I can see why pretty-boy model Bobby Sabel has flipped, and most amusingly, on Celebrity Big Brother and started spouting Truths to camera. All the other housemates are like children? Yes they are. Kerry Katona a nice person, but a moron nonetheless? Yes indeed. Suddenly he’s become a lot more fun. I feel too old for this CBB and am still a bit of a butterfly viewer. Jedward and Kerry Katona were the only people I’d heard of, well apart from Sally Bercow, but none of them were people I particularly had an interest in watching. Not like the year Germaine Greer walked in the house in a steely grey dress (not that she managed to stay for very long).

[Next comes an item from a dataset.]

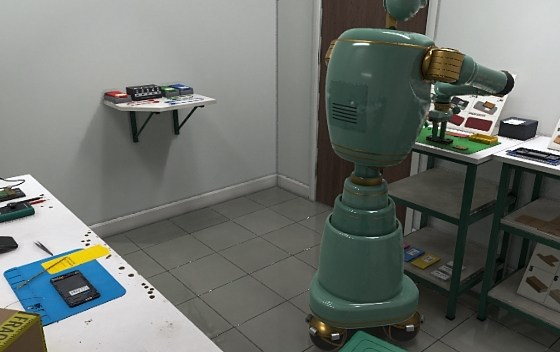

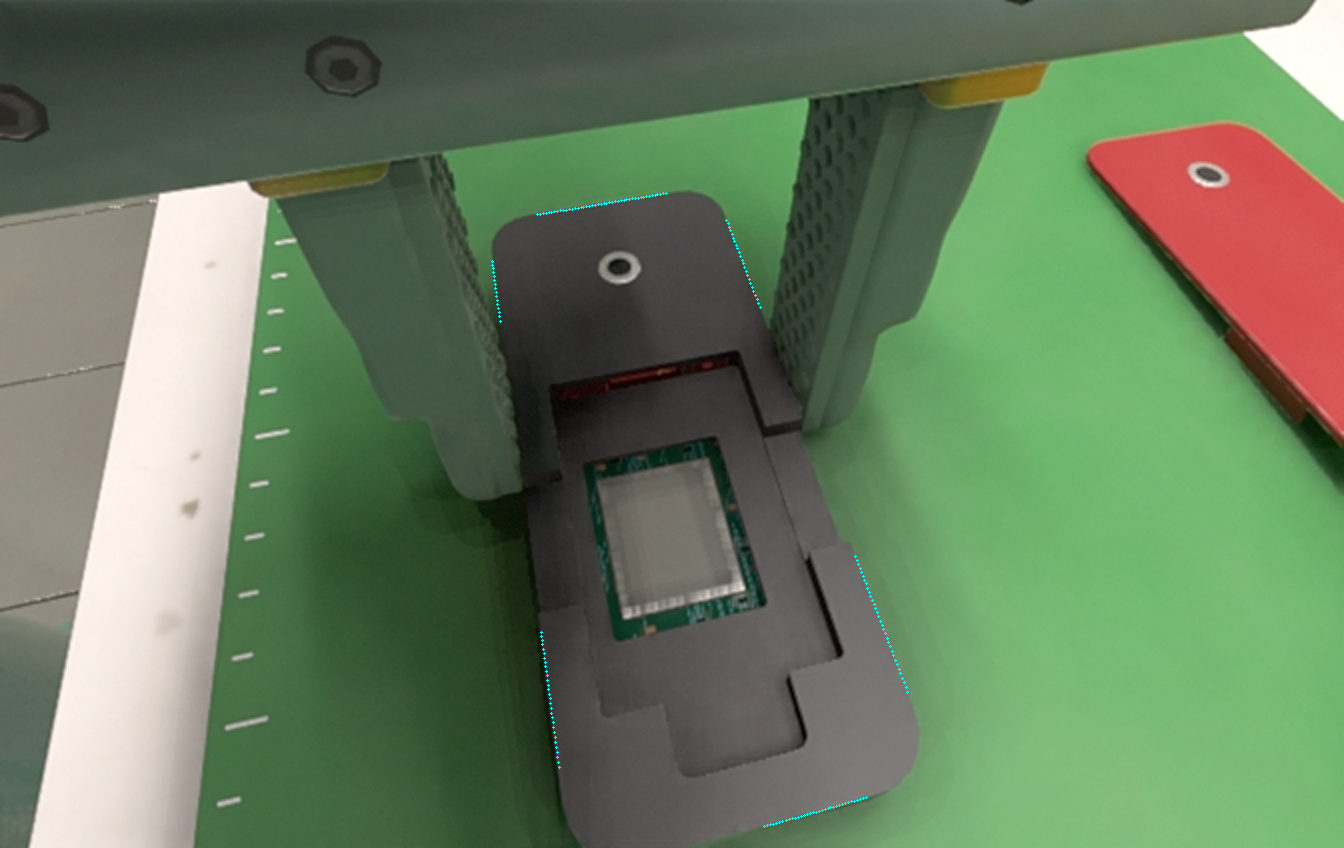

I still have no idea who Darryn weird hair/bizarre sixpack implant ‘Paparazzi’ Lyons is. I’m vaguely aware of My Big Fat Gipsy Wedding, but only remember vast pink fairy light lit dresses, not the formidably hard looking Paddy Doherty, a man who talks about ‘servicing’ his wife as a substitute for any housework (although to be fair, when he spoke to her and their daughter on the phone in the diary room on their anniversary, he was very tender with them). And I’d seen The Only Way is Essex once, so I’d heard of Amy and her vajazzling technique (from which she’s been dropped as the ‘face of’ I read here). Having been brought up in a household where saying ‘fart’ brought a stern telling off for mentioning bodily functions, I quite enjoy her straightforward attitude to bodies and sex, with frequent references to her ‘ninny’. Paddy doesn’t quite embrace this openness tho’, and his face was a picture when she was patiently explaining to him what a ‘camel-toe’ was. Afterwards he told the other lads that women ‘just shouldn’t talk like that’. I’m guessing Mrs Doherty’s ninny only comes out to be ‘serviced’.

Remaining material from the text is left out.